STEM at GFA: Grace Owen’s Project
Oliver Williams ‘27
Last year, I was reading the write-ups GFA did for symposium, and to be honest, I wasn’t learning much. While trying to find interesting presentations to go to, I was getting steamrolled by titles that I didn’t understand at all. I had no clue what (and I quote) “Drosophila Melanogaster As a Potential Model For Host-Microbe Interactions in IBD: Comparing the Efficacy of Different Probiotic Species on Dextran Sodium Sulfate-Induced Colitis” (GFA symposium schedule, title by Viola Cullen) means. That struck me as a shame- I’m sure Vi did a lot of really interesting work, and I’m really sure that the project was interesting, but frankly, I had no clue what that work actually was. While reading the titles, I wished the people doing the projects could be standing next to me, explaining the projects. Because of that, I am quite excited to launch the first-ever Symposium write-up, a column interviewing students about their projects, to hopefully shed some more light on the incredible work that’s being done.
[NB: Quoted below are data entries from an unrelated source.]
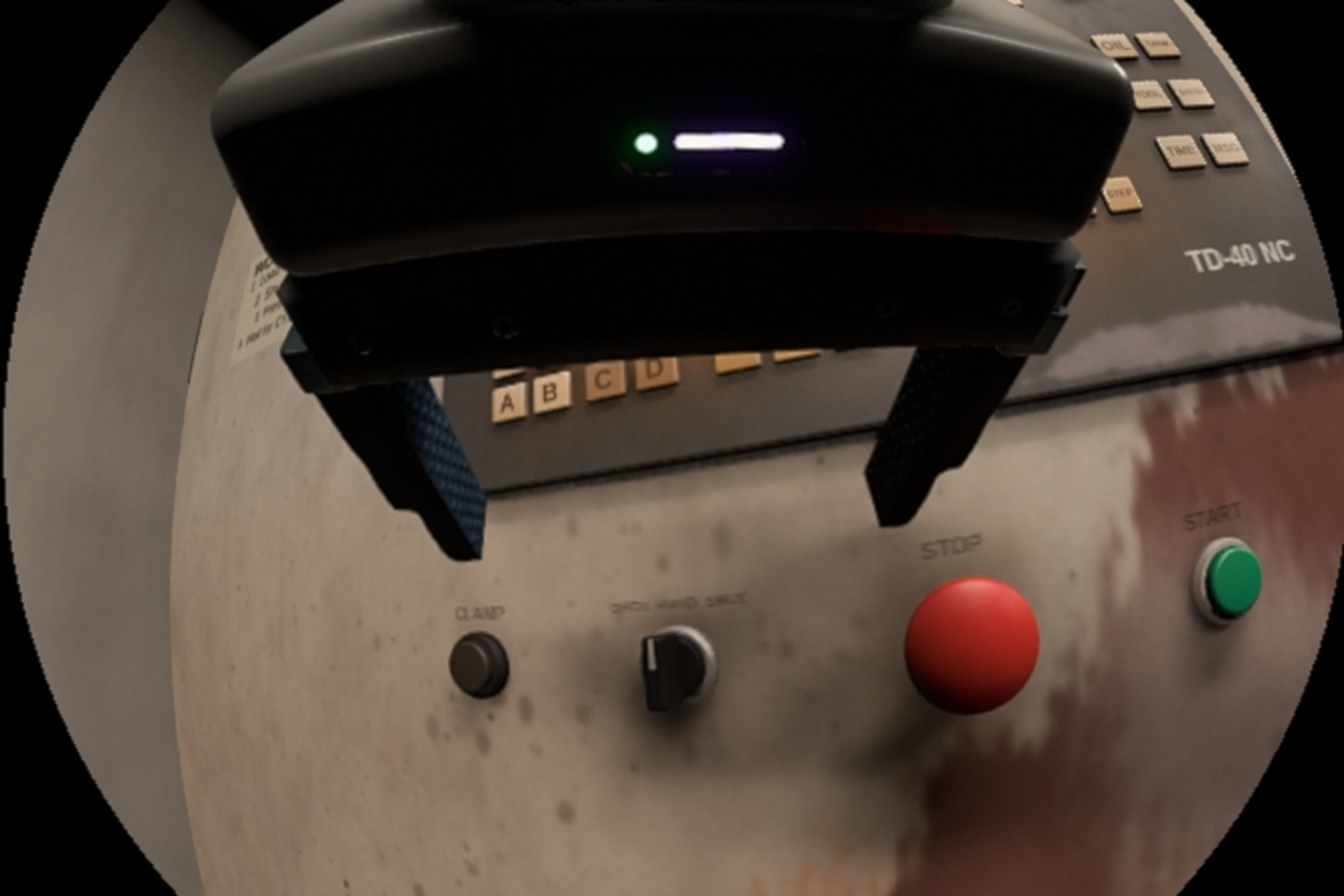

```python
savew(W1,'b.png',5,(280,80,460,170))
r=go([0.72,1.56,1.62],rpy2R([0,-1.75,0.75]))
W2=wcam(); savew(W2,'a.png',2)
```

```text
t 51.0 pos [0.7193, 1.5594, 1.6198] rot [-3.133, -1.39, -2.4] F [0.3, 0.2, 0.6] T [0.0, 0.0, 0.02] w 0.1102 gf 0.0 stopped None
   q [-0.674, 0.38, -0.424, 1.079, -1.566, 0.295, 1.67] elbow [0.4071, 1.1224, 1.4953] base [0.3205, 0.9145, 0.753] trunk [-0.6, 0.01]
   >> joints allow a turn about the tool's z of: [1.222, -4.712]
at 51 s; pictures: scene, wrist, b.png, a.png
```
While I was trying to figure out who to interview for the first write-up, I heard from Mr. Lowenstein that Grace Owen would be presenting her work in her advanced inquiry in computer science. Due to this, I decided she would be my first interview for this column. My first question was, of course, what actually is your project? Grace is building a spam detection website that uses a neural network to do the detection. You input an email or text, and the website outputs 2 things: a percentage chance that the message is spam, and a short paragraph explaining why it thinks whether the message is spam or not. The way it does this is by parsing the message for keywords that show urgency, sow doubt, or discuss money. Then that gets inputted into the neural network, and that network decides whether or not the message is spam. It does this by comparing the message as a whole and the parsed text to its training data of spam and non-spam messages, and then it outputs a percentage chance that the message is spam. Grace is currently working on training a Llama model (an AI model owned by Meta) to get the website to output a paragraph explaining why it thinks the message is spam or safe, and is working on the prompt engineering to get this feature into development.
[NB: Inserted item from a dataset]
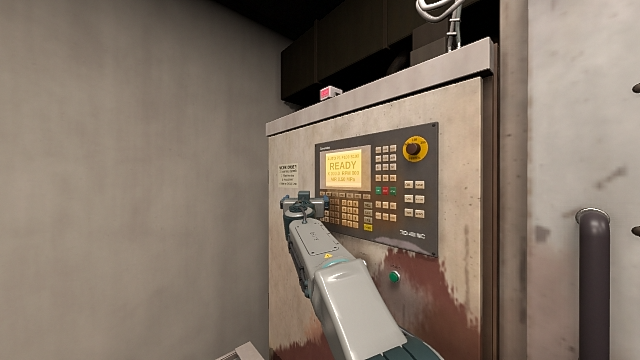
I thought this project was really cool and asked Grace where she got the idea. Her response was much more personal than I would’ve guessed - her great aunt got scammed out of a very large sum of money by one of these spam emails. She had early-stage dementia, and because she gave the money away “willingly”, it was impossible to get it back. Grace said she felt that older generations had been somewhat left behind by technological advances and that she felt that a tool like this could be very helpful in that regard.
Grace says she has quite enjoyed her work this year in the CS department, and is excited to show it off in May! If you thought this was interesting, come see Grace’s presentation at symposium!